Comment

Director in Training, part one: How to fund and publicise your play

image04

Francine Morgan is one of nine young theatre-makers participating in this year’s StoneCrabs Young Directors Training Programme. In a series of articles, she’ll be talking about the trials and tribulations of putting a play on from scratch. This week, funding and publicity!

Fellow creatives, theatre-makers: putting on one play isn’t easy, so a festival of nine plays is no walk in the park. As one of the trainees of the StoneCrabs Young Directors Training Programme who will direct a play for a three-night festival in March as part of the training, I feel very fortunate to have been chosen and equally daunted by what’s to come.

Up until Christmas, we were meeting twice a week to talk all things producing and to receive the artistic training, becoming familiar with artists such as Boal and Bogart. As things step up a gear with meetings and training restarting and the Stomping Ground festival in sight, I thought it would be great to share this second half of the journey.

As one of the nine directors on the programme I’d like to share what we’re all doing to get things going. I want this series to be a time capsule for when it all becomes a distant memory, and to help future directors starting out with some hints, tips, and good old-fashioned hindsight.

Firstly, Kickstarter. We have just successfully completed a kickstarter campaign as part of our fundraising—which is lucky for us, because if we hadn’t met the target we’d have gotten nothing!

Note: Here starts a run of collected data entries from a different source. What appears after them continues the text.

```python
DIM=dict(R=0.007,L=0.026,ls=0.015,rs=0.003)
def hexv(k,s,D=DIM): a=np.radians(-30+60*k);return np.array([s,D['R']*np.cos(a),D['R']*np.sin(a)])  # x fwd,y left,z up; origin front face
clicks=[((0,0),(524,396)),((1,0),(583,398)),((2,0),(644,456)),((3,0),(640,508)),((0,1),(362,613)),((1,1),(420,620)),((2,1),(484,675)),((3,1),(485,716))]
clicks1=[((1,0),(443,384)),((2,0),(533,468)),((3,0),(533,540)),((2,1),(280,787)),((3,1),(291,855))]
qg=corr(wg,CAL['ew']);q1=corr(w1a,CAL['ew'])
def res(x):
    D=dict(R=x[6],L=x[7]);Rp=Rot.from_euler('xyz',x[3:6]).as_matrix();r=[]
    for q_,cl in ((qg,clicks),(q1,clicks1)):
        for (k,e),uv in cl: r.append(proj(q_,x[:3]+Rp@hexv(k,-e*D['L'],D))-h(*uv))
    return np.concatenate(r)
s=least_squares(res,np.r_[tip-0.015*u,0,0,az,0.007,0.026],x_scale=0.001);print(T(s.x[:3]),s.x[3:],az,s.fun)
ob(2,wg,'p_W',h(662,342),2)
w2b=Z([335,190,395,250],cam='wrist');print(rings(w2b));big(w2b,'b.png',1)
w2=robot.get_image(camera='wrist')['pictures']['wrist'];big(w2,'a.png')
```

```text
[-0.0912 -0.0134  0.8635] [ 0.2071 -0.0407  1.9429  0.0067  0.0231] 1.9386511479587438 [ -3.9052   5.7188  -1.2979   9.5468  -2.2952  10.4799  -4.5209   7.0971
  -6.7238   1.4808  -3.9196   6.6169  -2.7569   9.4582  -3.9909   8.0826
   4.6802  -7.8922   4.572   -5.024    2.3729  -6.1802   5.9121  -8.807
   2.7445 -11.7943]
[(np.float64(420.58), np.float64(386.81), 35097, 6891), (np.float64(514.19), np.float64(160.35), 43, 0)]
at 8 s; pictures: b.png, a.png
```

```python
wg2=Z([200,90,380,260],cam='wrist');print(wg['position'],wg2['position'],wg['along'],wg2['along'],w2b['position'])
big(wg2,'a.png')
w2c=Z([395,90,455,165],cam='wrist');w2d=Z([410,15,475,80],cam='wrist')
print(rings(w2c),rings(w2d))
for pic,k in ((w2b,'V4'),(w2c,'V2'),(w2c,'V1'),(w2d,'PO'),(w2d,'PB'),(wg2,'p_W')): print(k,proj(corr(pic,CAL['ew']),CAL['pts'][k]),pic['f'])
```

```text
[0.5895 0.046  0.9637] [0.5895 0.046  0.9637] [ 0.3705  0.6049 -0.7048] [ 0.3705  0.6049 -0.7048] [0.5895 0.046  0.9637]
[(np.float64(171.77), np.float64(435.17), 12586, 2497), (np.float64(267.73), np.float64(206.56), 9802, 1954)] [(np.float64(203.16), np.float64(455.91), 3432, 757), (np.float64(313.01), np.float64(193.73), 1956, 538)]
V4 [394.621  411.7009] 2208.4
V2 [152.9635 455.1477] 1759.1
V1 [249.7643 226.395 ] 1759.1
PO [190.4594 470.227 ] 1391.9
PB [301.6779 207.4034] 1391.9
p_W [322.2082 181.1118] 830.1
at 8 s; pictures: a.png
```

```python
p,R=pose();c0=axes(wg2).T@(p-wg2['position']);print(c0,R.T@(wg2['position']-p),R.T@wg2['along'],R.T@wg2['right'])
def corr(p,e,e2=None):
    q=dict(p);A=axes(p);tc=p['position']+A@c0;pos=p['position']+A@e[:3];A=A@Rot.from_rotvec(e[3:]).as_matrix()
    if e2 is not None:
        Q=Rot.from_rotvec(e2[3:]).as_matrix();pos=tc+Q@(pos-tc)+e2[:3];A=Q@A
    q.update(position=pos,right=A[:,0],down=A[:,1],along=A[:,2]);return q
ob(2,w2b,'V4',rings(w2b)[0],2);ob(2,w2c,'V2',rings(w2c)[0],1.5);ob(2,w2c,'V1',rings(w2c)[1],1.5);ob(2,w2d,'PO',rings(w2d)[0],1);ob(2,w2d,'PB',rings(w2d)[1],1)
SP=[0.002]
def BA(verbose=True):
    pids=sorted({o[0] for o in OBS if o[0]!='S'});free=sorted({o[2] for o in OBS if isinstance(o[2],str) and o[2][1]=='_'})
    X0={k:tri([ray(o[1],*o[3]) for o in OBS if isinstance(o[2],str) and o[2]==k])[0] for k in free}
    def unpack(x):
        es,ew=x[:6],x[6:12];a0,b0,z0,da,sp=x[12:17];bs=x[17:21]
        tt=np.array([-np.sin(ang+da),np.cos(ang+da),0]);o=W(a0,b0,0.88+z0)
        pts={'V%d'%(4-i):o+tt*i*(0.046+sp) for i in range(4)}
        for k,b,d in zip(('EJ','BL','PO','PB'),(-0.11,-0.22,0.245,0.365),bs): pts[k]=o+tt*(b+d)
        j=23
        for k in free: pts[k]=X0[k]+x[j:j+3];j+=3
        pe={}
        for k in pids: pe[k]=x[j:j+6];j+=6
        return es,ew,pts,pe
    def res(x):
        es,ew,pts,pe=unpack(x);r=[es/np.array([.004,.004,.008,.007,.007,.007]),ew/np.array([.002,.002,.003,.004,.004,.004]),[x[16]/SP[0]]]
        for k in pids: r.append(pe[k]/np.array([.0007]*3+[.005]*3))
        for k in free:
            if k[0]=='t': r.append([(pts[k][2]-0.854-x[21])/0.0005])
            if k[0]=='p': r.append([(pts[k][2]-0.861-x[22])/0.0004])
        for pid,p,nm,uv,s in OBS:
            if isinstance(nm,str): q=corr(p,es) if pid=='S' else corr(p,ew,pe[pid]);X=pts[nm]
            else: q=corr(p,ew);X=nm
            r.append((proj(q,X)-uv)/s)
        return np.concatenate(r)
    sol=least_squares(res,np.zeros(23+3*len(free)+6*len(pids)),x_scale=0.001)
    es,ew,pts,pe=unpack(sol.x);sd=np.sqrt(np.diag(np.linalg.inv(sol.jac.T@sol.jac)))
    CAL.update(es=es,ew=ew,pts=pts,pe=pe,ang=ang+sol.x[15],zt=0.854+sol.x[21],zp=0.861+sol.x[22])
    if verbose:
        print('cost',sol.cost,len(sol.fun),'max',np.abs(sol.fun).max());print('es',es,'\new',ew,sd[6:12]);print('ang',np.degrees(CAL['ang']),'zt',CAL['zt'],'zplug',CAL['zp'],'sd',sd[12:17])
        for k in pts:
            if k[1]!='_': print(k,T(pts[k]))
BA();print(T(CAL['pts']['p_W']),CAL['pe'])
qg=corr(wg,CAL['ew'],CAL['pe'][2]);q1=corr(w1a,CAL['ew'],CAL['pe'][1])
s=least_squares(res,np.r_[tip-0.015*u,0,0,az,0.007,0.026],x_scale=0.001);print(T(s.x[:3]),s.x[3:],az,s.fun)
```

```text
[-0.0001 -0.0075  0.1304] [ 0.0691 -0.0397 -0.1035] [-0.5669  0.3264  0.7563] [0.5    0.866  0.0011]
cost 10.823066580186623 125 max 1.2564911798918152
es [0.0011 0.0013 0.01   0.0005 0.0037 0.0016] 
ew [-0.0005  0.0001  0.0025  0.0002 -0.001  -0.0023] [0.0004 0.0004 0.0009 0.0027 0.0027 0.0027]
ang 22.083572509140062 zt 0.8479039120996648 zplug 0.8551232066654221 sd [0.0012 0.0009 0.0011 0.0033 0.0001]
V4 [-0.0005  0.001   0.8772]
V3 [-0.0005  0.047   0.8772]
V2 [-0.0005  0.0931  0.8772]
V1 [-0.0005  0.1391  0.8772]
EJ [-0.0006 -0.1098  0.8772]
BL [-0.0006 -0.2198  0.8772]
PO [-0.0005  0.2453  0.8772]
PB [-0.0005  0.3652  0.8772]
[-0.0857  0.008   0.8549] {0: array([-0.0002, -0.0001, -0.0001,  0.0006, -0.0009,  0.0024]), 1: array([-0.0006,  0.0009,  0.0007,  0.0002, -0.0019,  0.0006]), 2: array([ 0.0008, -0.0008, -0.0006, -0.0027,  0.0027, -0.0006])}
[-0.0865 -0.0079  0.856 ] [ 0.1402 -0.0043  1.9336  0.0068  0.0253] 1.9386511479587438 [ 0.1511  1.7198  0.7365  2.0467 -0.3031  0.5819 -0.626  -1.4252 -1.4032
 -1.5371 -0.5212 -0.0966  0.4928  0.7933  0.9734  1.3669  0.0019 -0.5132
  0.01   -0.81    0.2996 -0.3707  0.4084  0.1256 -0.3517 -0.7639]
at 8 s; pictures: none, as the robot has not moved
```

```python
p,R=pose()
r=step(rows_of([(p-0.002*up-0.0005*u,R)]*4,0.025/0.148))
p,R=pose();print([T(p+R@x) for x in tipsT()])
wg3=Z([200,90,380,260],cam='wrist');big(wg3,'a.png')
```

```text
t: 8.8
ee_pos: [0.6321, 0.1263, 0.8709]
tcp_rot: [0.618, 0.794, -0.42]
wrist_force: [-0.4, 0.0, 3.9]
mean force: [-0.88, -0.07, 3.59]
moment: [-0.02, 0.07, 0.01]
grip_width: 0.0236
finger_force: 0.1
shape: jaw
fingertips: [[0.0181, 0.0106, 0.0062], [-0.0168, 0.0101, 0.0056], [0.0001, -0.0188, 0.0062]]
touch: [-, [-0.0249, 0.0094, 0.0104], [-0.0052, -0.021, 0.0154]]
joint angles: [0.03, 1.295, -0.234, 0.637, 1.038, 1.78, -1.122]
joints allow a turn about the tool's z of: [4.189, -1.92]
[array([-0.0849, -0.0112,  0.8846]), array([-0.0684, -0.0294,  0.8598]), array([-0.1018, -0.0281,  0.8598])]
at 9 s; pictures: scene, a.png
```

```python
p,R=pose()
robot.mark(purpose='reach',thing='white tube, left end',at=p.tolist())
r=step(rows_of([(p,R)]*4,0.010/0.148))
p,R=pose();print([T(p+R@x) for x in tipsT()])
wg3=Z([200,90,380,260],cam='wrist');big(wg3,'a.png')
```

Family and friends are your main, if not only, donation source. However lovely it would be for a local philanthropist to donate to your project, it is highly unlikely, so plough your efforts into those you know. That being said, random acts of kindness do exist. Sometimes it is just down to luck and timing, but a social media presence is crucial to get the idea of donating etched into people’s brains. We’ve managed to secure funds from some trusts, too, so if searching, look for organisations that connect with a theme or purpose of your play, find those connections.

image05

Participants on the programme (From L-R, Luke Howarth, Edwina Strobl, Chris Davis, Fernanda Mandagará, Bethany Kapila, Alex Prescot, Francine Morgan, Kwong Loke (Course Leader), Emily Marshall, Sam Luffman)

Next, Arts Council. Unfortunately, before Christmas we received an unwelcome reply from them: unsuccessful! However strong your application, if you are applying from London you will have a mountain of competition against you. Hence our unsuccessful bid with only minor points in terms of feedback i.e. strengthening our public engagement argument. We have applied again, with the advice in mind that applying via other areas of England will increase your chances of success.

Lastly, Social Media. Twitter, Facebook, Instagram, if you use them, REALLY use them. Only create these accounts if you know you will take advantage. You have to allow time to plan for content and posts and commit to publishing these in line with how active your project is. An unmanned site or page is the first way to lose followers. Also, use a mixture of content to appeal to your different audiences, from silly to serious, pictures to blogs. You have to come at it from all angles.

When selecting our plays we had some restrictions—that they were less than 45 minutes and had a maximum of three cast members. This took some searching to find something I was comfortable with. As a result, our festival is a smorgasbord of plays from playwrights Dario Fo, Daniel Keene, David Mamet, Alistair McDowall, Paulo Santoro, James Saunders, Atiha Sen Gupta, Martin Sherman, and Tempest. We hope this means something for everyone.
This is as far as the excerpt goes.